Well the Captain glared down on me and gave what he now called a direct order. His face—seen from underneath—was a pink udder full of blood. He didn’t much like my staying on the ground, sparing my wee ones. Didn’t like that a bit. Wanted each infant to see one piece of cracked horse harness choking some treetop. I watched him frown and mutter down at me. Next his tone changed, he went, “But please, Lucy, I’ve come all this
way.”
And I felt for him then, I did. I knew that a softer decent-er woman would have passed her whole brood—whole life—into his hands. But, listen, staring up, I understood, I wasn’t so much scared he’d mistakenly drop one of my wee ones. Fact is, I felt spooked he’d
throw
one. Into the lake. On purpose.

I could someway tell he wanted to. I heard my eldests move higher, nearing him. I saw branches quiver with their minor added weight, tree’s tip nodding with a man’s great size. That sycamore kept shivering. I knew the Captain had some strange plan. Maybe he wanted to chuck a live child into water for a offering, maybe he hoped the sacrifice would let his friend swim ashore, awake and new, speckled with greeny film.

Captain waited for Ned and Lou to hand-climb within reach, he looked so odd up yonder. In black, one leg holding tree limbs aside, he was scoffing down like a naysaying Jeremiah, one minute nagging me up to him, next promising things like some sly salesman, saying Lucy this and Lucy that but looking grim and black there on high, looking like something hungry.

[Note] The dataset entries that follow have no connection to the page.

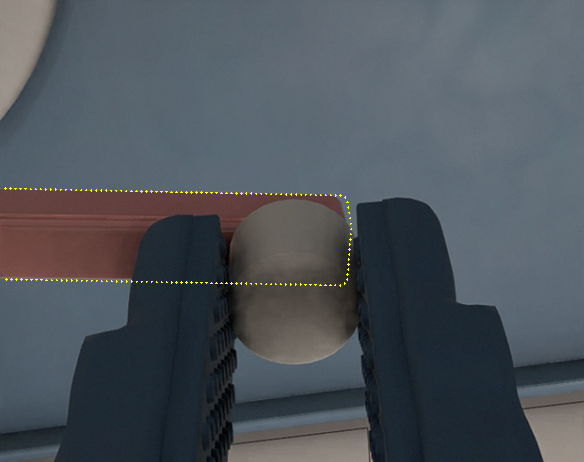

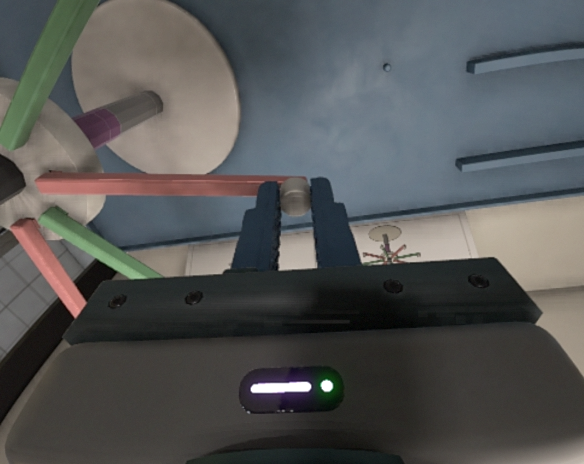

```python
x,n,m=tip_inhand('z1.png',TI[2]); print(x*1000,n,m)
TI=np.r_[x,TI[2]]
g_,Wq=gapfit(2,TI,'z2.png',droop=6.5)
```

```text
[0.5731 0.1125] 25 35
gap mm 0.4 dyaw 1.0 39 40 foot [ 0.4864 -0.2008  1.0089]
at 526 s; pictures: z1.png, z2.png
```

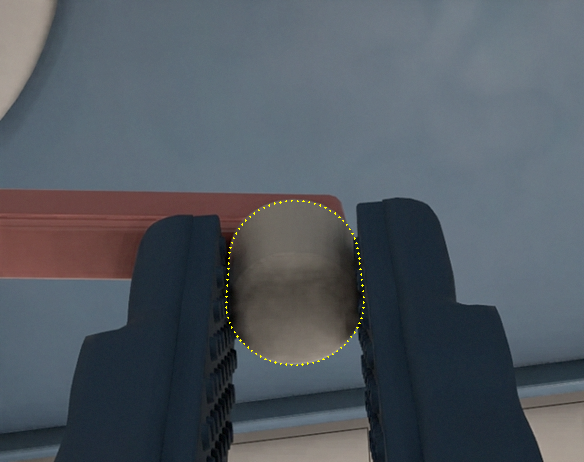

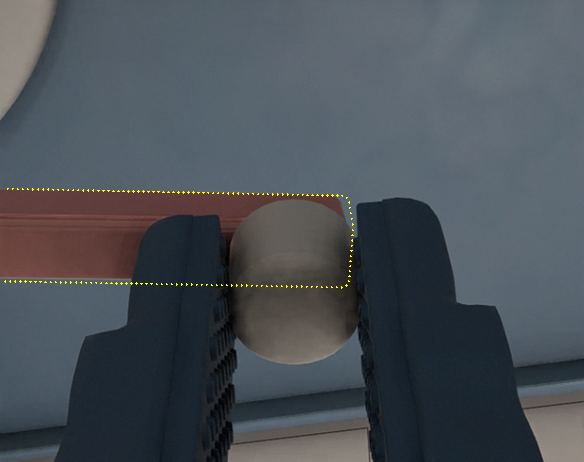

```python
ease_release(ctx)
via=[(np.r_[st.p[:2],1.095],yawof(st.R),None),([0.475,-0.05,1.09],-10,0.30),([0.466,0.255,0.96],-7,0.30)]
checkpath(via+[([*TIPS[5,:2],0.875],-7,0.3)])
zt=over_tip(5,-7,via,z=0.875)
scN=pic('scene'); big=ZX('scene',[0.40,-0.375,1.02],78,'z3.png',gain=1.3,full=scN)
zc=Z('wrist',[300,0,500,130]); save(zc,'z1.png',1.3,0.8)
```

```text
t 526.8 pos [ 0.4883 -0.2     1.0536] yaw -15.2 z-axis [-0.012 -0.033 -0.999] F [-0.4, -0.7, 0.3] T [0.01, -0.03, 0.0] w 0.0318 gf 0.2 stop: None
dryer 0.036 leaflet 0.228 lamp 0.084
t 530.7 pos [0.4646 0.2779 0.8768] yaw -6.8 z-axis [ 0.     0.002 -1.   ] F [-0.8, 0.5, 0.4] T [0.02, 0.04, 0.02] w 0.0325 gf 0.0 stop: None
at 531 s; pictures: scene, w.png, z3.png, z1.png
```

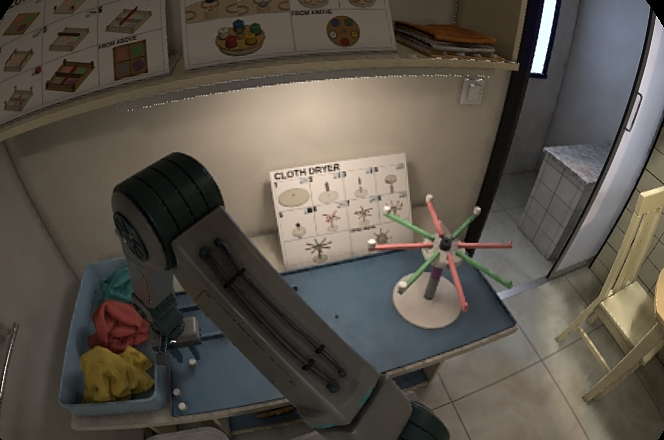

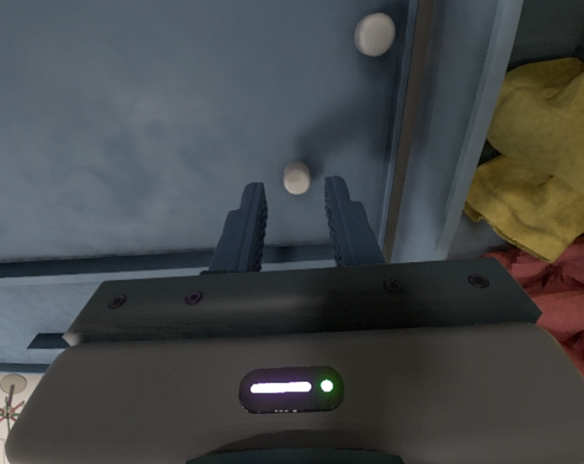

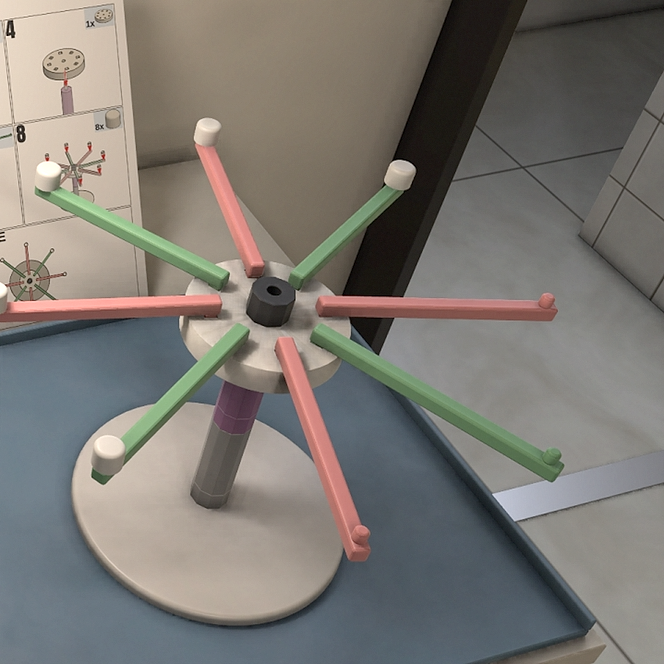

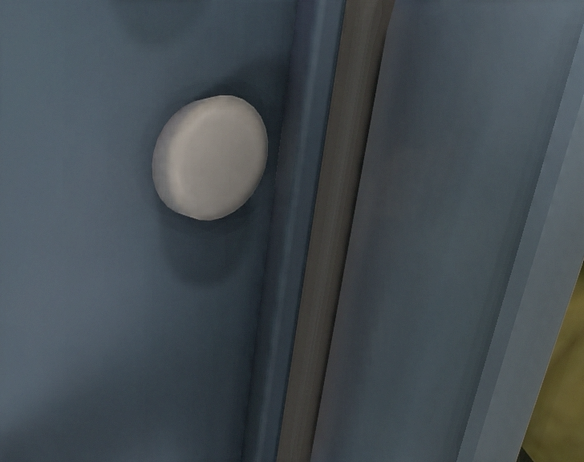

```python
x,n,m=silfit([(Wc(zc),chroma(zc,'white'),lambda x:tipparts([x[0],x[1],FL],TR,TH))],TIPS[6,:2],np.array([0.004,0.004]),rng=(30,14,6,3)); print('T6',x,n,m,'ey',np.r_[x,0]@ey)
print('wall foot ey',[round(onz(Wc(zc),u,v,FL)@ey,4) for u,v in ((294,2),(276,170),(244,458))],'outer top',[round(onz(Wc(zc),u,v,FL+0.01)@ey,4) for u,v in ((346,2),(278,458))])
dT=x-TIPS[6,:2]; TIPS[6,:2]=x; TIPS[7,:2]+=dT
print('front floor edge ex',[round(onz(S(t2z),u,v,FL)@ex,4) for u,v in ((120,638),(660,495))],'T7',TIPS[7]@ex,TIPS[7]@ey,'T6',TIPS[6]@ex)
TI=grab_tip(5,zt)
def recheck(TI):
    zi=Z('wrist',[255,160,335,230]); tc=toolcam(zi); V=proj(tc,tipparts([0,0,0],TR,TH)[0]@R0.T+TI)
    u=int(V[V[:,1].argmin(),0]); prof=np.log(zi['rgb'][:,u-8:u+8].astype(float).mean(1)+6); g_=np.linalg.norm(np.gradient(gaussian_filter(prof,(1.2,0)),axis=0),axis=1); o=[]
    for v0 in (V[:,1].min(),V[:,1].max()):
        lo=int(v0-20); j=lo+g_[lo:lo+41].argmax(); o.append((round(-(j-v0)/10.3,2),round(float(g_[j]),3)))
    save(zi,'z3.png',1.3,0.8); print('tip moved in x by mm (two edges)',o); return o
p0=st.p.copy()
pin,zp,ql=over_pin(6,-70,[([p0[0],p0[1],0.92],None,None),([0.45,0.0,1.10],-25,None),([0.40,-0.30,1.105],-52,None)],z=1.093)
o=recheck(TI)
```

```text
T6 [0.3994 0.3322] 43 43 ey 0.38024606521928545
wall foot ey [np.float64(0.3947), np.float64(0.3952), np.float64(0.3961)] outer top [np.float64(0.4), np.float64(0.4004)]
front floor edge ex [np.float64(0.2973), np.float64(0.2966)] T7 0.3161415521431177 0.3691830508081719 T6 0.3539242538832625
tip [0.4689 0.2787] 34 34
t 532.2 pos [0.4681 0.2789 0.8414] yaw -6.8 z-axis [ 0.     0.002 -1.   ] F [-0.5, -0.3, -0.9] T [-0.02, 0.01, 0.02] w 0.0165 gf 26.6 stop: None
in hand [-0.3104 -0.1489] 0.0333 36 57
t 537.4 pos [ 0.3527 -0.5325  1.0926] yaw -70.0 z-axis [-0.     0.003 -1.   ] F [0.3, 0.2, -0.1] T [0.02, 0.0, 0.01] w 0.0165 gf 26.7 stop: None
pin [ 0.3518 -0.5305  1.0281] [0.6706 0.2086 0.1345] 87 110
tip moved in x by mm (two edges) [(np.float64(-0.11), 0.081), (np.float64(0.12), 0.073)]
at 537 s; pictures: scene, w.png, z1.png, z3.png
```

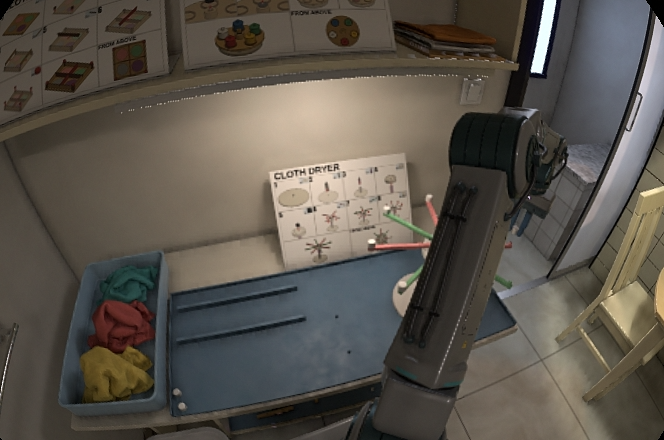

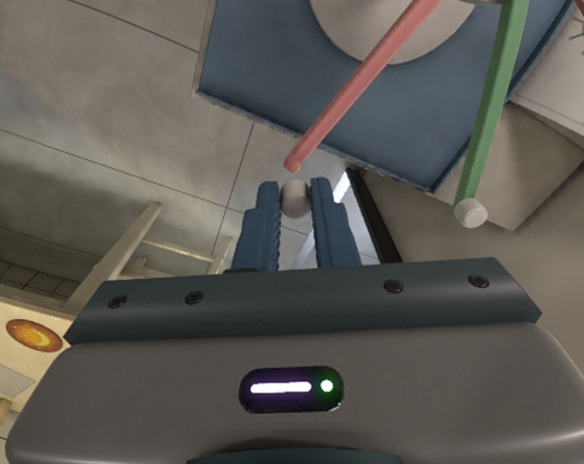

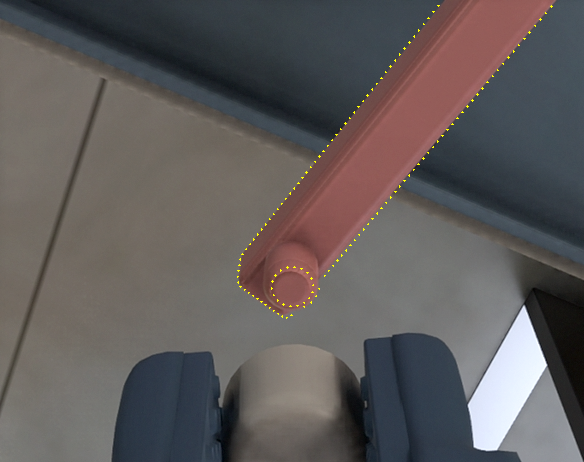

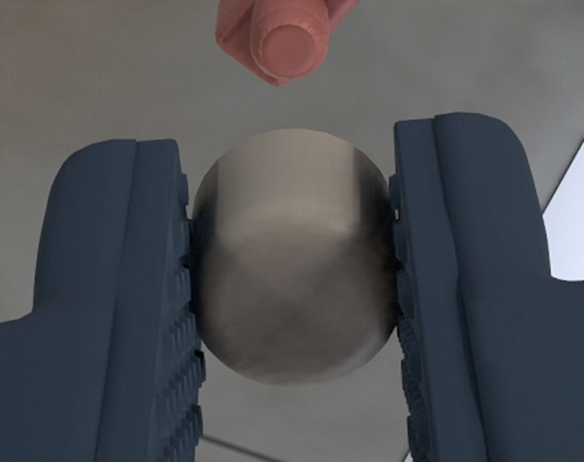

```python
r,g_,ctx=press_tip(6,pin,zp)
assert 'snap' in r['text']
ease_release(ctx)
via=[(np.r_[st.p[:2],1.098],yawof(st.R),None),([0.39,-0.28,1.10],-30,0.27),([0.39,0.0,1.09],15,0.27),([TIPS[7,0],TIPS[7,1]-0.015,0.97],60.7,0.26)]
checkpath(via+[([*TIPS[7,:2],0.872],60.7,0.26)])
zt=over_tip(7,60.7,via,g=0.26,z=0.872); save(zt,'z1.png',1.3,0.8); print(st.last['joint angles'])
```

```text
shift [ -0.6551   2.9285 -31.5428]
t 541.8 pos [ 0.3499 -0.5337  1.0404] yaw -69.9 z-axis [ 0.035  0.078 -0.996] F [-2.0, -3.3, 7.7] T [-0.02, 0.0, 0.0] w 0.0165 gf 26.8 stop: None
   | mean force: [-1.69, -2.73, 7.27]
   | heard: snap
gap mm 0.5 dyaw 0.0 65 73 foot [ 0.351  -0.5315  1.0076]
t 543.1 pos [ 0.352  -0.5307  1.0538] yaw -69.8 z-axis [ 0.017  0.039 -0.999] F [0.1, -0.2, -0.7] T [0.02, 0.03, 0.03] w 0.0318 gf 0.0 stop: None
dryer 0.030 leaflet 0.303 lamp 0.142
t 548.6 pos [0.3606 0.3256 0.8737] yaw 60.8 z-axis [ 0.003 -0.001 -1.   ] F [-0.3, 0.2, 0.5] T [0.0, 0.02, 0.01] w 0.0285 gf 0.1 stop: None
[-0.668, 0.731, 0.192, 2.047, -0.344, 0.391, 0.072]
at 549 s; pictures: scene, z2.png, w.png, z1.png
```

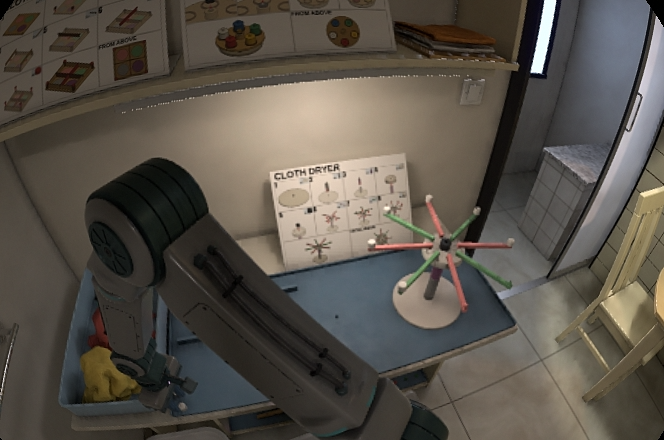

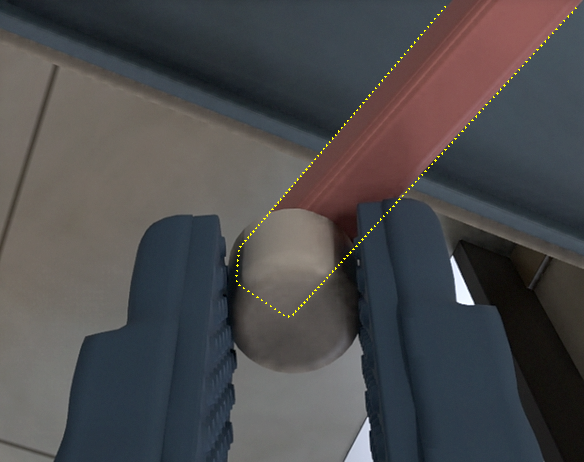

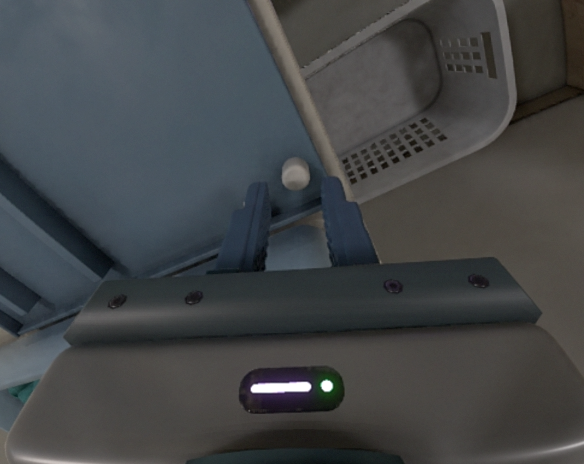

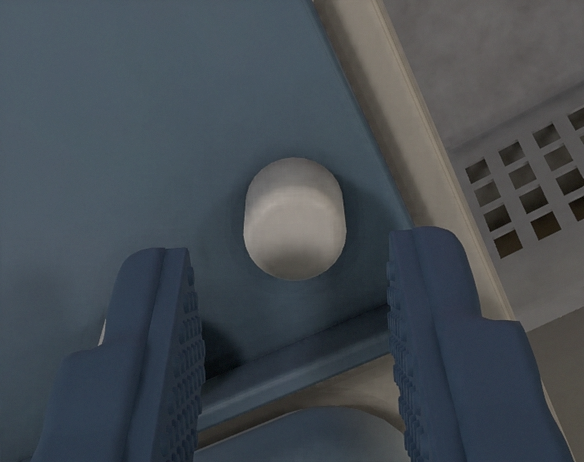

Honey, I shook my head No so many time I nearbout lost balance, I almost fell back in the lake itself. “No way, mister. You cannot have these ones of mine!” I was quaking so bad I had to set the baby’s hamper down
before I dropped it. I screamed, “Ned! Lou! You come down from there/this/second/and/no/questions/asked. It’s me or him, you hear? Get your bodies down here if you plan to stay living!”